People love their protein shakes. I get it. They’re relatively fast, taste delicious and deliver protein when we need it on the go. What people don’t always know is that shakes can sabotage weight loss if they’re not prepared properly. When all the nutrients are blended and consumed rapidly, it’s easy to lose sight of how much is actually going into a shake. Let’s do some simple math, based on the food logs I see of many of my clients, before they “know better.”
1 banana + 1 scoop of protein powder + 1 cup of milk + 2 tablespoons of almond butter + 1 tablespoon of honey + 1 tablespoons of flax + 1 tablespoon chia seeds + 1/2 cup berries = 713 calories with 69 grams of carbs and 21 grams of fat and 32 grams of protein. And that recipe is conservative. I know a lot of people adding coconut, dates, chocolate chips and way more fruit than that.
To me, that’s almost 2 meals worth of food, blended so that it’s consumed rapidly, and in such a way that the drinker might be hungry again in an hour or two.

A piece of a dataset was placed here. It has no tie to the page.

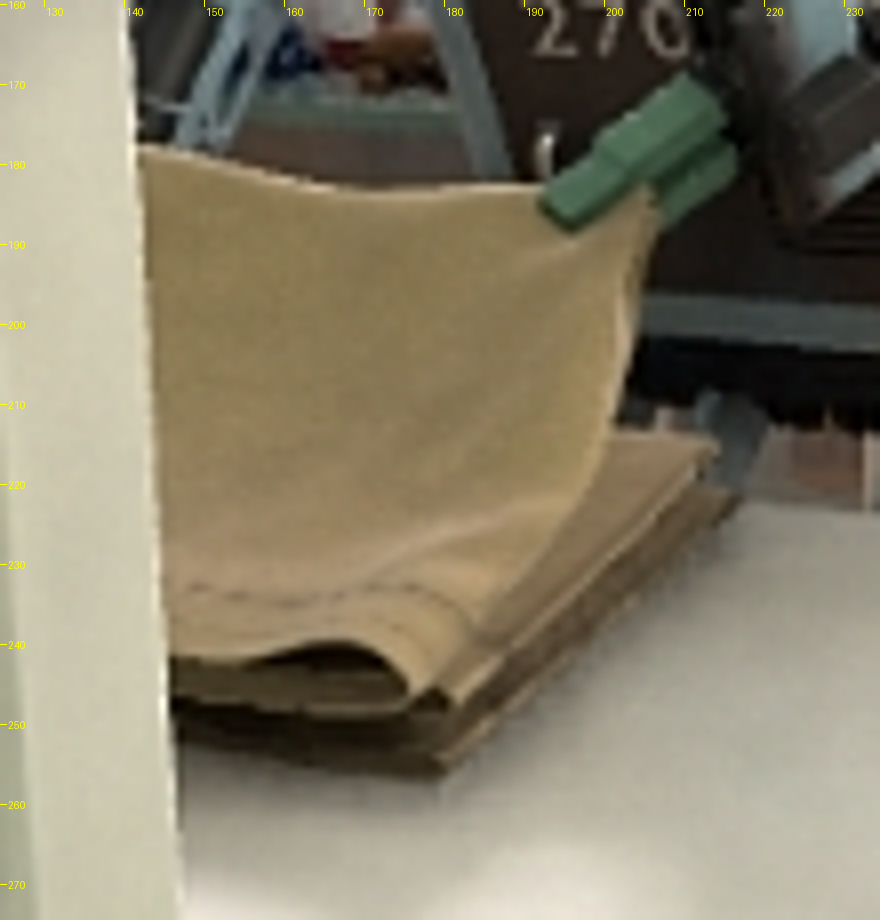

A better way to build a shake is to spend one day per week portioning things out into ziplock baggies. Not only will you save time and money, but you’ll keep your calories and carbs in check.
Here’s what we do in our family….
1. Spray the inside of a baggie with cooking spray so that aything and everything slips right off into the blender.
2. Use a 1/2 cup measuring cup to fill with carbs. Carbs would be your VARIETY of fruits, and any grains you might wish to add.
3. Use a 1 ounce measuring tool for the fat you wish to add. Our top choices are shredded coconut, nuts, chia seeds, flax, or avocado. Again, use a variety.
4. Use unlimited amounts of spinach and/or kale.
5. Sprinkle in stevia, if you like.
6. Freeze the baggies until it’s time to use them. Add the contents to a blender with ice, almond or coconut milk, or water.